Его называли "вторым Енгибаровым", учитывая 20-летнюю разницу в возрасте между двумя артистами (как же не подходит насмешливое слово "клоун" им двоим). Ему это, с одной стороны, льстило, но и бесило тоже. Грачику было, что сказать самому, а средства художественного воплощения Енгибарова были близки разве что стилистически, не более того. Немалые пересечения в смысловом наполнении тоже естественны – они оба были поэтами.
Великий Сергей Юрский, никогда не стеснявшийся прямоты, сказал как-то, что такова судьба артиста, тем более циркового: "Средних способностей Олег Попов стал знаменит. А Владимир Кремена, Петр Толдонов и гениальный Грачик Кещян так и не стали кумирами. А они в тысячу раз способнее Олега Попова".
Мартирос Кещян, он же Грачик, родился 19 октября 1955 года в селе Черешня под Адлером. Земляки, вдоволь насмотревшиеся грачиковых чудачеств, пока тот рос, тем не менее взгрустнули, когда он уехал в цирковое училище в Москву – как-то пусто стало сразу, обыкновенно и рутинно вокруг.
Молчание, которое громче крика - фото с фестиваля пантомимы в Цахкадзоре>>
А Грачик наделал шуму в Москве. Ему было 23, он успел уже выступить в паре с Эдуардом Середой – он был значительно старше Грачика, уже именитый, даже киноартист, а молодому таланту невозможно было долго оставаться в тени мэтра, да и было ему, что сказать монологом. Пара распалась, Грачик заметался в поисках постоянного манежа, и тут на помощь пришел Юрий Никулин, безошибочно углядевший в молодом человеке неординарность, которая не могла не раскрыться.
Буффонада в советском цирке была не в чести, но и каленым железом не выжигалась – Кещян дал ей новую жизнь. Задолго до Полунина на манеже ходил этакий "Асисяй", смешил народ – это, конечно, не означает, что Полунин содрал своего героя с Кещяна. Вовсе нет, они очень разные, просто образы похожи своей беззащитностью и правдоподобием. Несмотря на клоунский грим.
И Никулин, и Енгибаров, и Грачик отличались от просто коверных тем, что, когда они уходили, закончив номер, зрительский зал уже не смеялся – всем становилось легко на душе, немножко грустно и, зачастую, очень досадно. Оттого досадовал зритель (смотря какой, впрочем), что его эти трое обязательно оставляли додумывать что-то очень важное самому, а это нелегко, даже если умеешь думать.

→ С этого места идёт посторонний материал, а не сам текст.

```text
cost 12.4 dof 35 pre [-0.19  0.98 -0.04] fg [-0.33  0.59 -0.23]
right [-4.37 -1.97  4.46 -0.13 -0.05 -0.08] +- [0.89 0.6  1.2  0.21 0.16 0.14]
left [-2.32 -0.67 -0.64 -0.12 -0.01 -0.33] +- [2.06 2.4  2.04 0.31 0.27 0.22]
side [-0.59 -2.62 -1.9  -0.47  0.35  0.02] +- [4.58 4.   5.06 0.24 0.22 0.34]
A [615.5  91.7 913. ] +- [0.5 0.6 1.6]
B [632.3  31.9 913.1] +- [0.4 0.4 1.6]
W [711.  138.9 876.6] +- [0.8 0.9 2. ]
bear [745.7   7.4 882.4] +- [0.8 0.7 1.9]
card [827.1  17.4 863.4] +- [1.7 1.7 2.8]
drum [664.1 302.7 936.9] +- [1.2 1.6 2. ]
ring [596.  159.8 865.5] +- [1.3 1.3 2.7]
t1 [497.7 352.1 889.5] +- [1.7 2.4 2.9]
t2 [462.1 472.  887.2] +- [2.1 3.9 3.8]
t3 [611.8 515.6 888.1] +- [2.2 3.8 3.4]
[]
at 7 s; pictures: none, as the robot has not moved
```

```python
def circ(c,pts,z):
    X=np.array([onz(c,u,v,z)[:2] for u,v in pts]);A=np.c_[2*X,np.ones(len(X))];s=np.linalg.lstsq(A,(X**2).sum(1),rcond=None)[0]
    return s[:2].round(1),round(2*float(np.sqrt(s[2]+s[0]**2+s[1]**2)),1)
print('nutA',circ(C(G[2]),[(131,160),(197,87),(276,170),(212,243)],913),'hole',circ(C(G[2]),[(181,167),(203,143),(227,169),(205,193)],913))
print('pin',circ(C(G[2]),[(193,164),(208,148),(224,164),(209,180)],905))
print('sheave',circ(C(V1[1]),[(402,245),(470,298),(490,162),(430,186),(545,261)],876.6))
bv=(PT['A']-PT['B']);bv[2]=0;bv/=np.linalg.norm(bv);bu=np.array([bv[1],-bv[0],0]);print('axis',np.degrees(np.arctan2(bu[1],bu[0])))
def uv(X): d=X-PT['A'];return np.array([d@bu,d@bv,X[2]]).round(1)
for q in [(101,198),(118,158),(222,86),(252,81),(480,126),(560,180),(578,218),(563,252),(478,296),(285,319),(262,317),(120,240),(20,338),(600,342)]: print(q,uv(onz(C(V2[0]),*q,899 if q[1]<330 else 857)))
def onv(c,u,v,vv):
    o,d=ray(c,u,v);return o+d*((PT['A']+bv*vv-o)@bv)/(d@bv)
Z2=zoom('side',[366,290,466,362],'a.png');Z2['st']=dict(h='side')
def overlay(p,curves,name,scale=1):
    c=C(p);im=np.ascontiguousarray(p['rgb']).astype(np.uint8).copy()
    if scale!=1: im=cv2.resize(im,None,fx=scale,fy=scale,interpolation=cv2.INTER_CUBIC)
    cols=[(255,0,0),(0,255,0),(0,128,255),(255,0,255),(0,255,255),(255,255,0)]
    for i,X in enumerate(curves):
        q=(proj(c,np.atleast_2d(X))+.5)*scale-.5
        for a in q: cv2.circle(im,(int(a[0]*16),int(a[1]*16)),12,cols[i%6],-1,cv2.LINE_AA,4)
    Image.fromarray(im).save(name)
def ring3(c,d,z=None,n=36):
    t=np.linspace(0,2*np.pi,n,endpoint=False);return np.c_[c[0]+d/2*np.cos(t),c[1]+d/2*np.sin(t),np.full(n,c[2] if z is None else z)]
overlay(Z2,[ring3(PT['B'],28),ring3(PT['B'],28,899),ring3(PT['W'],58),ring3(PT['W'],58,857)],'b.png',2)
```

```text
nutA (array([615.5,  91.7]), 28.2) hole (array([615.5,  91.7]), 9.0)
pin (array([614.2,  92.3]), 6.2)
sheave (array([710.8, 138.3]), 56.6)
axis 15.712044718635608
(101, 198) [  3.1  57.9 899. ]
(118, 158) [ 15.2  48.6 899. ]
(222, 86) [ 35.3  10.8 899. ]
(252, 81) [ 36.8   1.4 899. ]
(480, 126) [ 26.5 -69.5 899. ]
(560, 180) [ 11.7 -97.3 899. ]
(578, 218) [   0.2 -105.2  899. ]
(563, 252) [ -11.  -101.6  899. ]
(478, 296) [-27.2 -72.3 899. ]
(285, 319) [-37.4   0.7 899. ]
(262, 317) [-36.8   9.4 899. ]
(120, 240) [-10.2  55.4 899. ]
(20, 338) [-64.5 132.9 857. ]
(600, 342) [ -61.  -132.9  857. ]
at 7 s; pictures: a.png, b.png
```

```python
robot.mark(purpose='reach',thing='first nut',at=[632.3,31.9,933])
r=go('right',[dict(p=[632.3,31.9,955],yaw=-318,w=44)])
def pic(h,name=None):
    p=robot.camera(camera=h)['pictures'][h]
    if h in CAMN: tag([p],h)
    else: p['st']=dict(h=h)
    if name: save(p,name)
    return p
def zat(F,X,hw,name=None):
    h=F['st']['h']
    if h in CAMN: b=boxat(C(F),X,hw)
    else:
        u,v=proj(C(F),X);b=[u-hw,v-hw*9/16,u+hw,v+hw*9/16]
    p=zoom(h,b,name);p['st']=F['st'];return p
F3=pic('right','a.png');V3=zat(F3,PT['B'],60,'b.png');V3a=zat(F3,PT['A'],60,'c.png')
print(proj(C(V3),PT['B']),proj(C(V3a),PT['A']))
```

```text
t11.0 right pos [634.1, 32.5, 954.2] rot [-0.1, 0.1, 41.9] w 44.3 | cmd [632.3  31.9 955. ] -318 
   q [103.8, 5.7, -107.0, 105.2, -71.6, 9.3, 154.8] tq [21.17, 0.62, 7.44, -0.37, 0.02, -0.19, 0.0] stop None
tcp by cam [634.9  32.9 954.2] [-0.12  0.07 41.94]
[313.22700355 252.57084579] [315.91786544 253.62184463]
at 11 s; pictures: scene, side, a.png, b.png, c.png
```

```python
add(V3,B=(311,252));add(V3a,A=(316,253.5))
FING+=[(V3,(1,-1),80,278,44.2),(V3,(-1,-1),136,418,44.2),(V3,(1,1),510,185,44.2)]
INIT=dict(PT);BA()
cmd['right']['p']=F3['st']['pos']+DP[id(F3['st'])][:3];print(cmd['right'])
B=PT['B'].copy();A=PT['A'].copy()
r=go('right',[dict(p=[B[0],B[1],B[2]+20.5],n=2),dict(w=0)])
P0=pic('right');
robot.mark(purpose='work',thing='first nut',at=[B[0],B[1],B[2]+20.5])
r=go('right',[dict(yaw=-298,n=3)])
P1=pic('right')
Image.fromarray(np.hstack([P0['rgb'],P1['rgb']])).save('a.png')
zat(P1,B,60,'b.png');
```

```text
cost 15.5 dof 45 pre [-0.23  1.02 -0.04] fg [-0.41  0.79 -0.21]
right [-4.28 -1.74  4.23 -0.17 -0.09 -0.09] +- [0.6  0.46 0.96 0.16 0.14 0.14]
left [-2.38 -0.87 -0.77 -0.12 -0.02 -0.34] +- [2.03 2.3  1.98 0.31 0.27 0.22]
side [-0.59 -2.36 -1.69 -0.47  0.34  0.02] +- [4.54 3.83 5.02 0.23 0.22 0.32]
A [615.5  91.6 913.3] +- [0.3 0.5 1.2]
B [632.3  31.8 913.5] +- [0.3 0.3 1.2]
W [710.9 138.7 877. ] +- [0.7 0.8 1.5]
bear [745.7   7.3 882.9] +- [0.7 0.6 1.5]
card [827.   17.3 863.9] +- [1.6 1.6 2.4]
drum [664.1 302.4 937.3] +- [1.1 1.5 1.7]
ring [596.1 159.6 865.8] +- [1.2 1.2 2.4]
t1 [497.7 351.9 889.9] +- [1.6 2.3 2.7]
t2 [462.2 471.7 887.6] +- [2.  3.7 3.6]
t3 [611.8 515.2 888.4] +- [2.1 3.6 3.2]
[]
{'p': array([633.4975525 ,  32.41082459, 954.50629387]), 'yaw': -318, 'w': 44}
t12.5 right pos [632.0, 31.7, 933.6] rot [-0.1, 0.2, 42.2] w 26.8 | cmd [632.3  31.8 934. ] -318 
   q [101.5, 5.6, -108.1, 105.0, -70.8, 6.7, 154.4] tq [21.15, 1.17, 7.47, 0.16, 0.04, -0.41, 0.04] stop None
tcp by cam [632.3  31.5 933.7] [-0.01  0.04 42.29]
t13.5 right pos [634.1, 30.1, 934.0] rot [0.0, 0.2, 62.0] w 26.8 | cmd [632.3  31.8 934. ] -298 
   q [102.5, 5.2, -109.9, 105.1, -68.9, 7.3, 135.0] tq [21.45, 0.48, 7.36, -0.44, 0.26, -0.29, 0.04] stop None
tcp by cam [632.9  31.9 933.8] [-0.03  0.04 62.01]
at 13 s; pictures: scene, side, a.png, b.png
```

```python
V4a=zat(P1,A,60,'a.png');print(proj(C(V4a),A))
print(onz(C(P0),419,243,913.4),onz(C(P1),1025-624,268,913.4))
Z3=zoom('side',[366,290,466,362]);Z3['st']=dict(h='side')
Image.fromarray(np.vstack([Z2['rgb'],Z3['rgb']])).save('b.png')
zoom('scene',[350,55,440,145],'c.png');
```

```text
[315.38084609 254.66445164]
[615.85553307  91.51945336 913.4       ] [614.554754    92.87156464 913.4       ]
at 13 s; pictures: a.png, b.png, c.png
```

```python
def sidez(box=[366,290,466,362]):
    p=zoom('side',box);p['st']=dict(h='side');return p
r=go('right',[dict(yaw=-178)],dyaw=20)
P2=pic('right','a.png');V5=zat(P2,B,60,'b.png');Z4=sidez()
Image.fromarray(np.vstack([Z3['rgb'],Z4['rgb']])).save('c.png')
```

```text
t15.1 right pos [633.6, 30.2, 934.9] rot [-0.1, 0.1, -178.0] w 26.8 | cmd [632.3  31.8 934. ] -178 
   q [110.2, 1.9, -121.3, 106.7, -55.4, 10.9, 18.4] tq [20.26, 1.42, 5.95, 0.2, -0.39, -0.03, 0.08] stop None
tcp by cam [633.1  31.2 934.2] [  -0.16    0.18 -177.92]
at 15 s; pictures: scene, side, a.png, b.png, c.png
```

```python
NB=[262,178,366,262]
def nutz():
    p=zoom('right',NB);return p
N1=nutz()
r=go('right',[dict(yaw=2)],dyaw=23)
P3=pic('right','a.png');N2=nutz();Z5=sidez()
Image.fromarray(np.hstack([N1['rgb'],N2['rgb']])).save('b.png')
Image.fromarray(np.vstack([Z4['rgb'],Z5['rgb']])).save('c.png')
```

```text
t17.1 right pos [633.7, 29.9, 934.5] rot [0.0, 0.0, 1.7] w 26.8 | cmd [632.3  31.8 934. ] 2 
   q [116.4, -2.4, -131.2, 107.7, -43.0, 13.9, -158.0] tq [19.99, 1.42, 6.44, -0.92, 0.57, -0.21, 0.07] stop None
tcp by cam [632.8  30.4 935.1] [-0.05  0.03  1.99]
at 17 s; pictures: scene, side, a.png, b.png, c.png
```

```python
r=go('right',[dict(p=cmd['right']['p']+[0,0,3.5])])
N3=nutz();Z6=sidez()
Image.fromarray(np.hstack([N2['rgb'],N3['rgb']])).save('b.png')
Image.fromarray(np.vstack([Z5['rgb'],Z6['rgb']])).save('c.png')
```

И тут Грачик придумал, как помочь зрителю с мыслительным процессом, вернее – немного стимулировать его. После некоторых номеров он снимал с себя разноцветные балахоны, вытирал, по возможности, грим, и вдруг вместо "клоуна" возникал обыкновенный парень, очень симпатичный и даже стеснительный, что уже совсем не вяжется с клише массовика-затейника.
Воздушный купол, выдерживающий 30 тонн: цирк в Ереване будет беспрецедентным>>
Впрочем, затейник – еще куда ни шло, но вот массовиком Кещян не был никогда, при любом скоплении народа репризы его были очень камерными. Внутренним своим наполнением, как минимум.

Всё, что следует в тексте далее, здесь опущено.